Ik was laatst betrokken bij een workshop waarbij ter introductie twee plaatjes gebruikt werden om het verschil uit te leggen tussen ‘incrementeel ontwikkelen’ (de watervalmethode) en ‘iteratief ontwikkelen’ (agile):

A- Incrementeel (waterval):

image

B- Iteratief (agile):

image

De plaatjes willen laten zien dat bij een ‘waterval proces’ alles eerst wordt uitgedacht en je pas helemaal op het einde een werkend product hebt. Bij een agile proces denk je niet alles van te voren uit maar ontwikkel je in stappen een product wat in elke fase ‘werkt’ (zij het in rudimentaire vorm).

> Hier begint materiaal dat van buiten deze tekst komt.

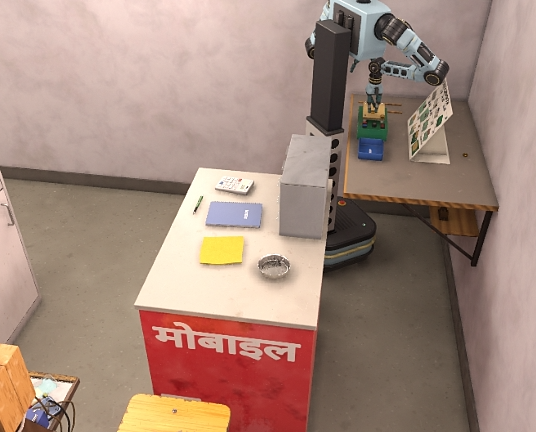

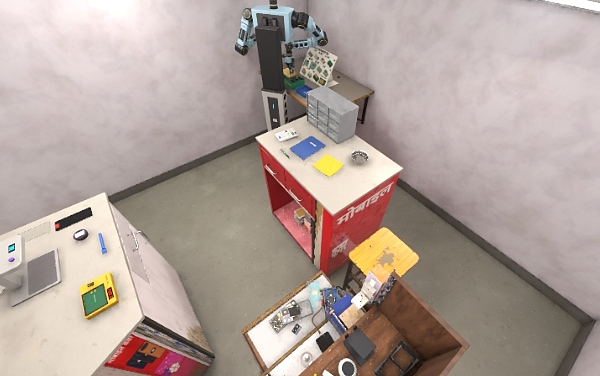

De maker van deze plaatjes, Jeff Patton, hield in zijn artikel uit 2007,  ‘Don’t know what I want, but I know how to get it’, een pleidooi voor de agile werkmethode. Het is een prima artikel, al was het maar vanwege de Sex Pistols quote, maar… je kunt duidelijk zien dat Jeff een softwareontwikkelaar is en geen UX ontwerper. 

De plaatjes kloppen niet
Het artikel is al zeven jaar oud, maar het Mona Lisa voorbeeld wordt nog steeds gebruikt. Het wordt denk ik tijd om uit te leggen dat de plaatjes verkeerd zijn. Want waar zijn hier de ontwerpers??

De waterval
Creatieve processen lijken wel magisch. Hoe krijgt iemand de Mona Lisa in zijn hoofd? Wanneer ik naar het watervalplaatje kijk, wordt dat zo uitgebeeld:

image

Voila, bam, daar is ze al, bedacht door een genie! Vervolgens hoef je het alleen nog maar uit te voeren, simpel toch? 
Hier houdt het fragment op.